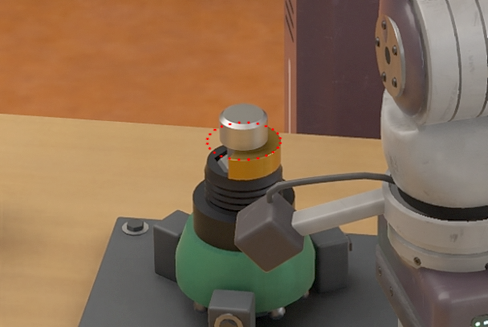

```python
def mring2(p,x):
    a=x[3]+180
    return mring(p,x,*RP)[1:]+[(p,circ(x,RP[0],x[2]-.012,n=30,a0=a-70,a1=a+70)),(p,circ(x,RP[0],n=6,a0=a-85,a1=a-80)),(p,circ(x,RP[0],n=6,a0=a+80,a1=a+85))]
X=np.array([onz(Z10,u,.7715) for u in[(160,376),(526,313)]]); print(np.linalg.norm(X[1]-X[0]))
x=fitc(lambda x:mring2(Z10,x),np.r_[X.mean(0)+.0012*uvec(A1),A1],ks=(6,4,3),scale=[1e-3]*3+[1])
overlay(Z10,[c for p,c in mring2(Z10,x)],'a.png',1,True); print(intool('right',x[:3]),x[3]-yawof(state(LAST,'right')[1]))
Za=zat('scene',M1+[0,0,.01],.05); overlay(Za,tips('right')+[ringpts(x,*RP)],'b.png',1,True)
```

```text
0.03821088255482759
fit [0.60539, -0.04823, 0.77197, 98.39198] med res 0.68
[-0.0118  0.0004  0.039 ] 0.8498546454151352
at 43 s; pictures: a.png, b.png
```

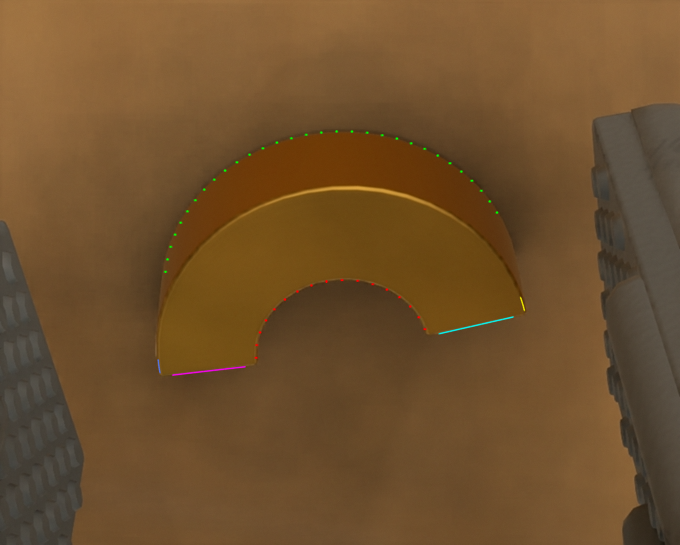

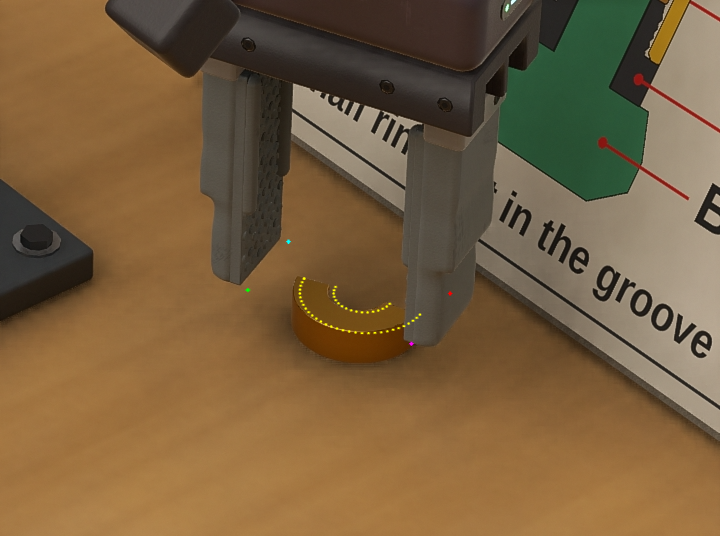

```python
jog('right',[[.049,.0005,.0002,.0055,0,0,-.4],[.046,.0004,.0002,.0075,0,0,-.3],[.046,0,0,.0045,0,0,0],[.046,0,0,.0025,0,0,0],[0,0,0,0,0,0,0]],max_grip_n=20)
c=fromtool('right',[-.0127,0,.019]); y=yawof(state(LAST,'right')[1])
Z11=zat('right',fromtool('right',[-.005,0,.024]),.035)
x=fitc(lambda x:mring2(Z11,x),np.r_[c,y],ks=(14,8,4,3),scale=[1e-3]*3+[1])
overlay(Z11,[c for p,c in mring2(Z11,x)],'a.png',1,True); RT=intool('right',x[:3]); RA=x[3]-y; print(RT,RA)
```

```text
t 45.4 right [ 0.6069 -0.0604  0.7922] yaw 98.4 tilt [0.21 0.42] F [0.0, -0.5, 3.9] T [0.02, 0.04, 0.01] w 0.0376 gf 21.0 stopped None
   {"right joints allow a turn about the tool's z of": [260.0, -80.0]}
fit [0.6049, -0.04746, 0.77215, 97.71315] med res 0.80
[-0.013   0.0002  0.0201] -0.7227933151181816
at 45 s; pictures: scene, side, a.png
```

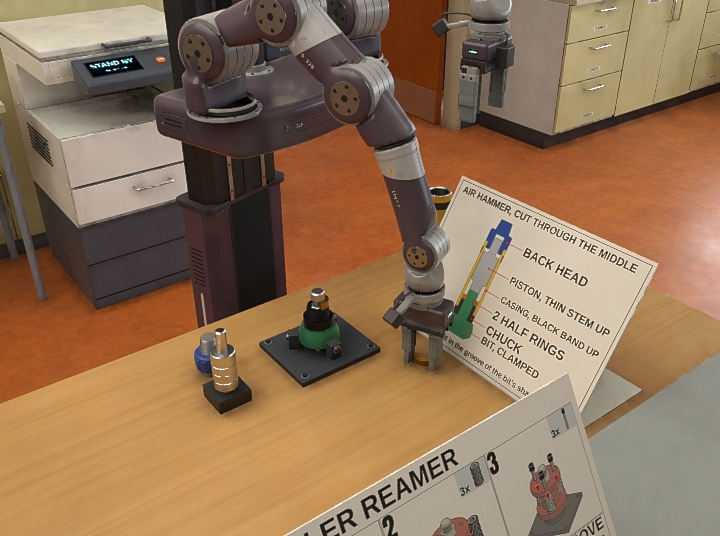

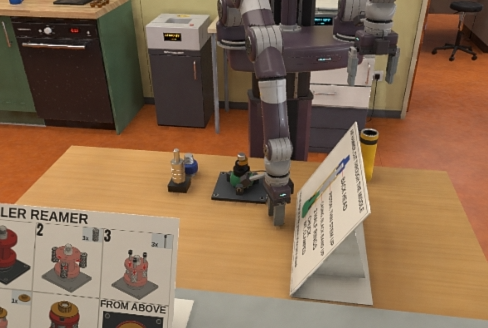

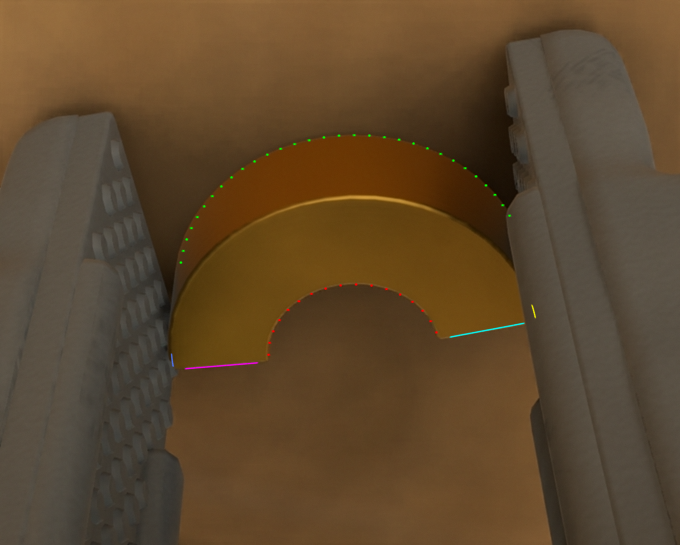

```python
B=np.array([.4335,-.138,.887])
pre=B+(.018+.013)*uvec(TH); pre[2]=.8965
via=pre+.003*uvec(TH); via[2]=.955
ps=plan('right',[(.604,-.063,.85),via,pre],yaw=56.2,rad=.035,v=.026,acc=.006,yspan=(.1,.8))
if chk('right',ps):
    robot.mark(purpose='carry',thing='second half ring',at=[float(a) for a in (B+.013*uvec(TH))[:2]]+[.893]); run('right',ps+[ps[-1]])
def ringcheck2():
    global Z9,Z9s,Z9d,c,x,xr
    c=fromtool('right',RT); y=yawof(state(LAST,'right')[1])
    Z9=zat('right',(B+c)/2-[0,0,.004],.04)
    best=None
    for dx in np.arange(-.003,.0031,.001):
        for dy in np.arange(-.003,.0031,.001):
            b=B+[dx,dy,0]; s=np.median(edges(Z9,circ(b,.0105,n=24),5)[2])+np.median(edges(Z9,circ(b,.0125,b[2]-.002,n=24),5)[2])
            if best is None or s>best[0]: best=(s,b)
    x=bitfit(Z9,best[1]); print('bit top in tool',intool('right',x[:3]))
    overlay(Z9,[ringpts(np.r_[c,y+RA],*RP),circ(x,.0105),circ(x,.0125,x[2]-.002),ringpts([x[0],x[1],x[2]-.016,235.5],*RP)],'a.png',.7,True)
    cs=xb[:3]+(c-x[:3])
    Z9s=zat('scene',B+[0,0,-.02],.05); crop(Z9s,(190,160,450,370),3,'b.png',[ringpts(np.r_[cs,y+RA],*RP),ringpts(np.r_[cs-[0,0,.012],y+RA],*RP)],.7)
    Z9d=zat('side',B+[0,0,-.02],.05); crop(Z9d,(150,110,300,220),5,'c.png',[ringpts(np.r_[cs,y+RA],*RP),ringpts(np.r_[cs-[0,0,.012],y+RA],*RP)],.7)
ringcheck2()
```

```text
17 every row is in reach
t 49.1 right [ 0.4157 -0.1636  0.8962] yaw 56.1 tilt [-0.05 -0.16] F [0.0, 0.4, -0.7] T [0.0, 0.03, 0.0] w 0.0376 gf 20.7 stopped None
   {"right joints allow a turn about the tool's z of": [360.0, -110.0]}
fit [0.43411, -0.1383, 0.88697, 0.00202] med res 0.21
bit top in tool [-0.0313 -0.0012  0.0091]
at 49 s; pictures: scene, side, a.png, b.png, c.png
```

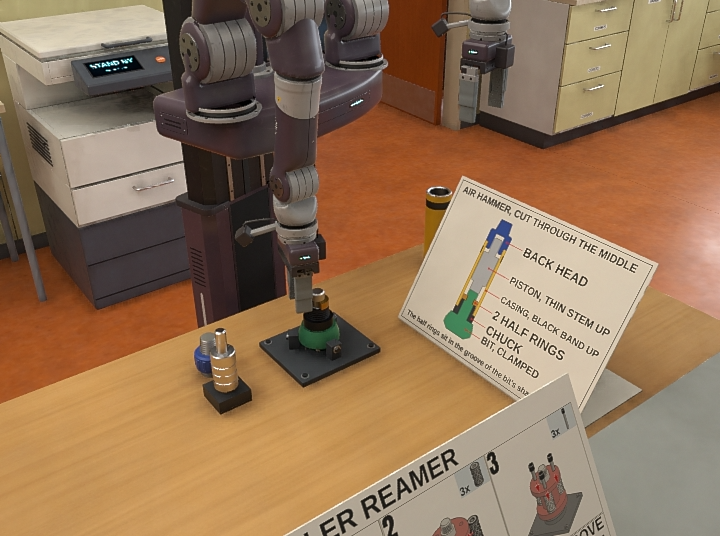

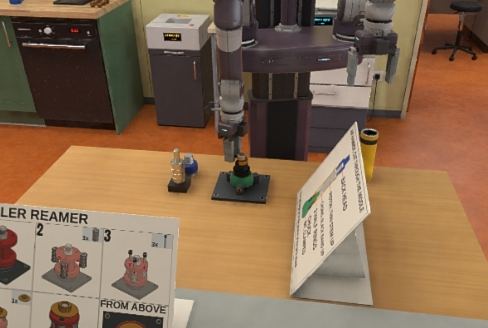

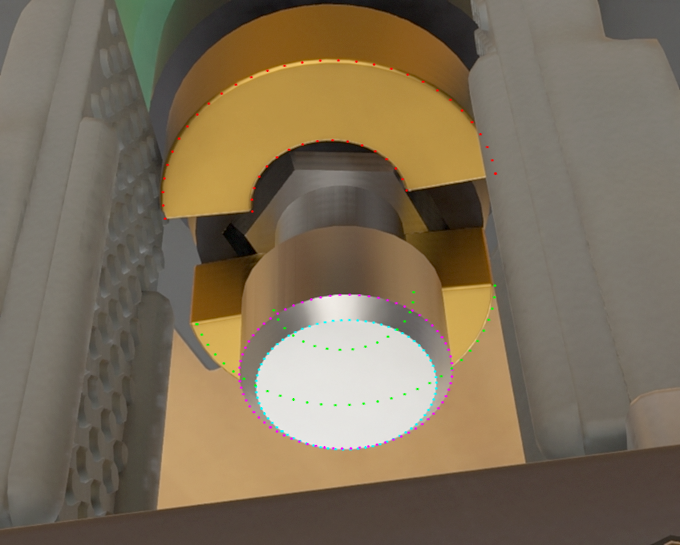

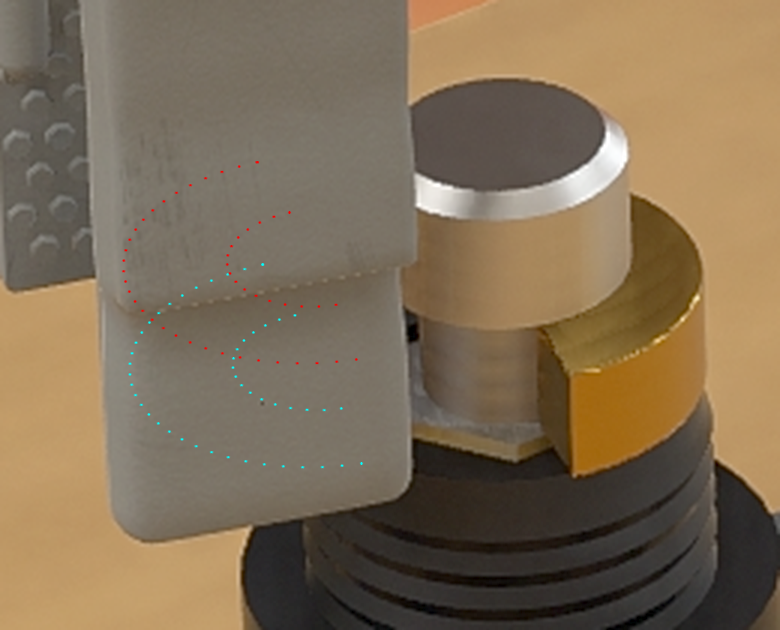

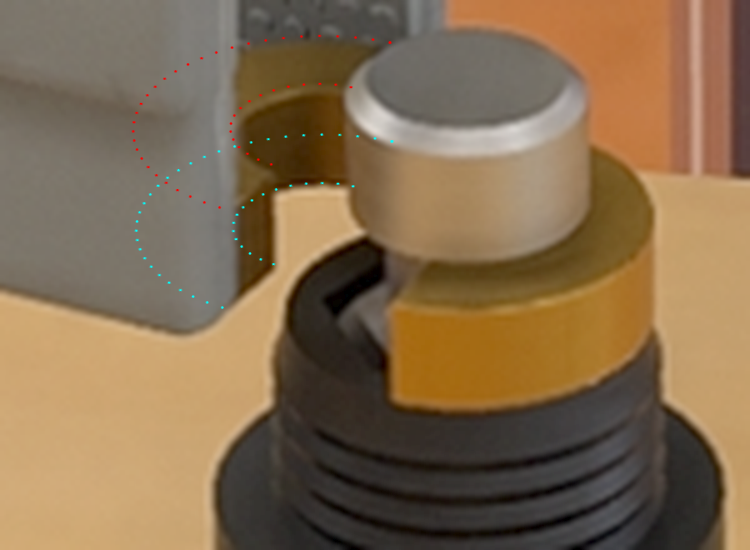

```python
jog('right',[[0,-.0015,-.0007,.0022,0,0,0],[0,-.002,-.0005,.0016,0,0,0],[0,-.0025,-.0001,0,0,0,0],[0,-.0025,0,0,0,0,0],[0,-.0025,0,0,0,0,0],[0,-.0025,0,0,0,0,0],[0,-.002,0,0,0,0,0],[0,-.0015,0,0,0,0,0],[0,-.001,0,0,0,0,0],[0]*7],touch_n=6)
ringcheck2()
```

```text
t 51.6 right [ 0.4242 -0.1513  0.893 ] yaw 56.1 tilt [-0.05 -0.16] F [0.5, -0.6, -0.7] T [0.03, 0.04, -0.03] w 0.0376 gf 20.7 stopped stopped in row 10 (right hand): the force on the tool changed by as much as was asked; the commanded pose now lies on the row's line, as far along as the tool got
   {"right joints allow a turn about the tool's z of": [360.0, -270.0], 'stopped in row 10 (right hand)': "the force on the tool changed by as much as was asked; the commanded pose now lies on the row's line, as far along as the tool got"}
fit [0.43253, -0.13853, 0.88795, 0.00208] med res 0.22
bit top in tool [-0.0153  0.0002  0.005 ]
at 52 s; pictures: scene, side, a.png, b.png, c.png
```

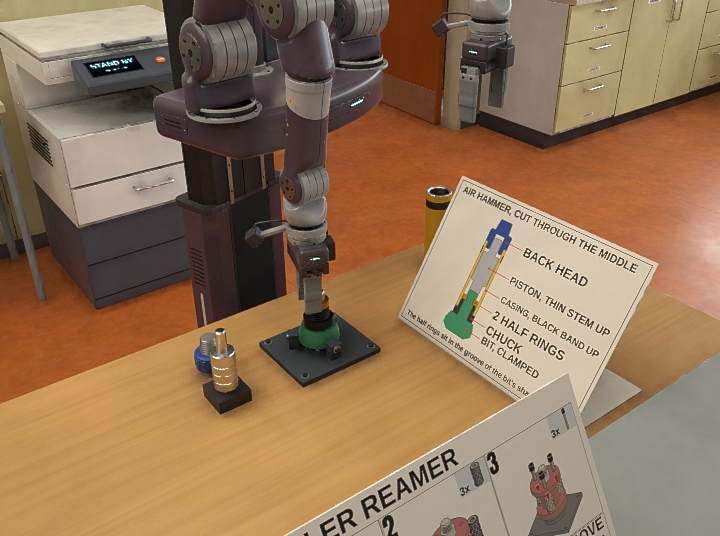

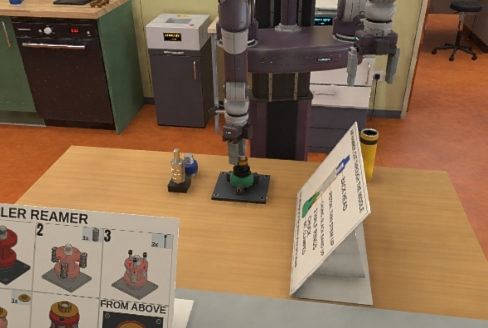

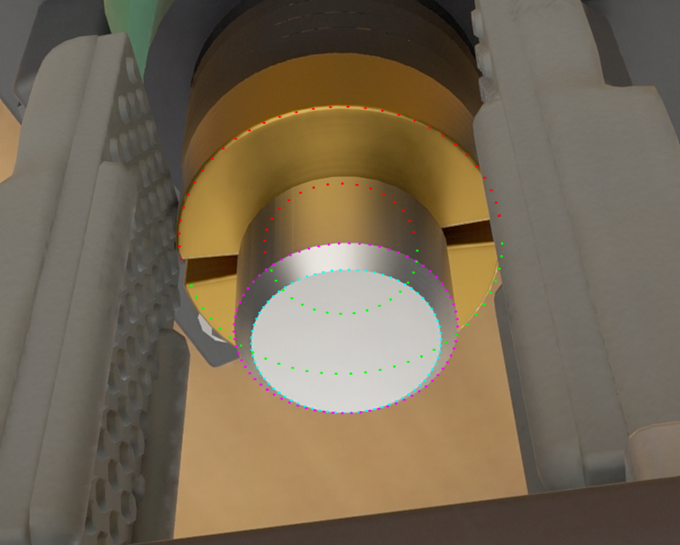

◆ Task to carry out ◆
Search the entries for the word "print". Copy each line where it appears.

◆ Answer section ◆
X=np.array([onz(Z10,u,.7715) for u in[(160,376),(526,313)]]); print(np.linalg.norm(X[1]-X[0]))
overlay(Z10,[c for p,c in mring2(Z10,x)],'a.png',1,True); print(intool('right',x[:3]),x[3]-yawof(state(LAST,'right')[1]))
overlay(Z11,[c for p,c in mring2(Z11,x)],'a.png',1,True); RT=intool('right',x[:3]); RA=x[3]-y; print(RT,RA)
    x=bitfit(Z9,best[1]); print('bit top in tool',intool('right',x[:3]))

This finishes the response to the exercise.